App. QQ (e) (hook chute)Jan. 16, 1901F 5.00
App. QQ (f) (string chute)Jan. 17, 1901F 5.00
App. QQ (ff) (string-wire chute)Jan. 17, 1901.20Jan. 19, 1901F 5.00
F 5.00

The methods one has to take to get them to do anything, their general conduct in becoming tame and in the experiments throughout, confirm these conclusions. The following particular phenomena are samples of the many which are inconsistent with the presence of reasoning as a general function. No. 1 had learned to open a door by pushing a bar around from a horizontal to a vertical position. The same box was then fitted with two bars. He turned the first bar round thirteen times before attempting to push the other bar around. In box LL all three monkeys would in the early trials do one or two of the acts over and over after they had once done them. No. 1, who had learned to pull a loop of wire off from a nail, failed thereafter to pull off a similar loop made of string. No. 1 and No. 3 had learned to poke their left hands through the cage for me to take and operate a chute with. It was extremely difficult to get either of them to put his right hand through or even to let me take it and pull it through.

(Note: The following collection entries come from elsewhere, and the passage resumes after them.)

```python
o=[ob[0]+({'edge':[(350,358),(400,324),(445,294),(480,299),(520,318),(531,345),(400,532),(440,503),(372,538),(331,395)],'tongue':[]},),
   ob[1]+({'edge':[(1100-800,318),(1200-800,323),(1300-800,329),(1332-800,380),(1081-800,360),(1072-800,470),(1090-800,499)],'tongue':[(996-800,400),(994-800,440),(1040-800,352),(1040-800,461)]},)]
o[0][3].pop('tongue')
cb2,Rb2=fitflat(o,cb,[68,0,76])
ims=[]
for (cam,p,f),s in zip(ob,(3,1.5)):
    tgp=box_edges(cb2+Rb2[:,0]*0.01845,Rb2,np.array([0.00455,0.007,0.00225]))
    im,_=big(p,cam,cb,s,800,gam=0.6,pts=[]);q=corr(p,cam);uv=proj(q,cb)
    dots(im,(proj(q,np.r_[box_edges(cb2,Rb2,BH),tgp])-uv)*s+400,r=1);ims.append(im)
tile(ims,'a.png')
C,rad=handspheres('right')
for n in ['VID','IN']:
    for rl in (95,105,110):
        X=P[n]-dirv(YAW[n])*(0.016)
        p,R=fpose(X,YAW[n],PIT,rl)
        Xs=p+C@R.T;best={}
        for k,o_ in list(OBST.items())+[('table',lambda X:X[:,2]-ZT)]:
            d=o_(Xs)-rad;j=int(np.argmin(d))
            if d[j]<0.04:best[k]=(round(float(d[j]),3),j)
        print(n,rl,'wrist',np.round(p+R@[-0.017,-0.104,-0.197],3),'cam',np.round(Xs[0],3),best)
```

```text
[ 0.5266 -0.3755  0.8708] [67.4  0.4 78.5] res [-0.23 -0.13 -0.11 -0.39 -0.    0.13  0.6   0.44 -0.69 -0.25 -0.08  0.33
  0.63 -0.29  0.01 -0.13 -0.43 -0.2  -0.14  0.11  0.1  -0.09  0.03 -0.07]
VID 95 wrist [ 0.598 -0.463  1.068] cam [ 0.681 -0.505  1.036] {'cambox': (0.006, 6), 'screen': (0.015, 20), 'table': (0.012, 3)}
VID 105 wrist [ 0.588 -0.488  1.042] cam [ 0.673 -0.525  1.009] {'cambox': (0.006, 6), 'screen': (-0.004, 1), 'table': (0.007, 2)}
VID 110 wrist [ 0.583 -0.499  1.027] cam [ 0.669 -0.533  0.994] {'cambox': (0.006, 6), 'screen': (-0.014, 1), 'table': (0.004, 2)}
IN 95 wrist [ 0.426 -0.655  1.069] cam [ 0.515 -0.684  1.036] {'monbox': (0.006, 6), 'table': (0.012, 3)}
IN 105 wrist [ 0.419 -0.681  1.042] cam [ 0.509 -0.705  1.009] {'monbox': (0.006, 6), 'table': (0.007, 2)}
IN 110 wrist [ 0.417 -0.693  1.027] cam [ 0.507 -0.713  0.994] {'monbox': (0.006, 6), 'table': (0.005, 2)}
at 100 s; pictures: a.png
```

A negative answer to the question “Do the monkeys reason?” thus seems inevitable, but I do not attach to the question an importance commensurate with the part it has played historically in animal psychology. For I think it can be shown, and I hope in a later monograph to show, that reasoning is probably but one secondary result of the general function of having free ideas in great numbers, one product of a type of brain which works in great detail, not in gross associations. The denial of reasoning need not mean, and does not to my mind, any denial of continuity between animal and human mentality or any denial that the monkeys are mentally nearer relatives to man than are the other mammals.

So much for supererogatory explanation. Let us now turn to a more definite and fruitful treatment of these records.

The difference between these records and those of the chicks, cats and dogs given on [pages 39-65] passim is undeniable. Whereas the latter were practically unanimous, save in the cases of the very easiest performances, in showing a process of gradual learning by a gradual elimination of unsuccessful movements, and a gradual reënforcement of the successful one, these are unanimous, save in the very hardest, in showing a process of sudden acquisition by a rapid, often apparently instantaneous, abandonment of the unsuccessful movements and a selection of the appropriate one which rivals in suddenness the selections made by human beings in similar performances. It is natural to infer that the monkeys who suddenly replace much general pulling and clawing by a single definite pull at a hook or bar have an idea of the hook or bar and of the movement they make. The rate of their progress is so different from that of the cats and dogs that we cannot help imagining as the cause of it a totally different mental function, namely, free ideas instead of vague sense-impressions and impulses. But our interpretation of these results should not be too hasty. We must first consider several other possible explanations of the rapidity of learning by the monkeys before jumping to the conclusion that the forces which bring about the sudden formation of associations in human beings are present.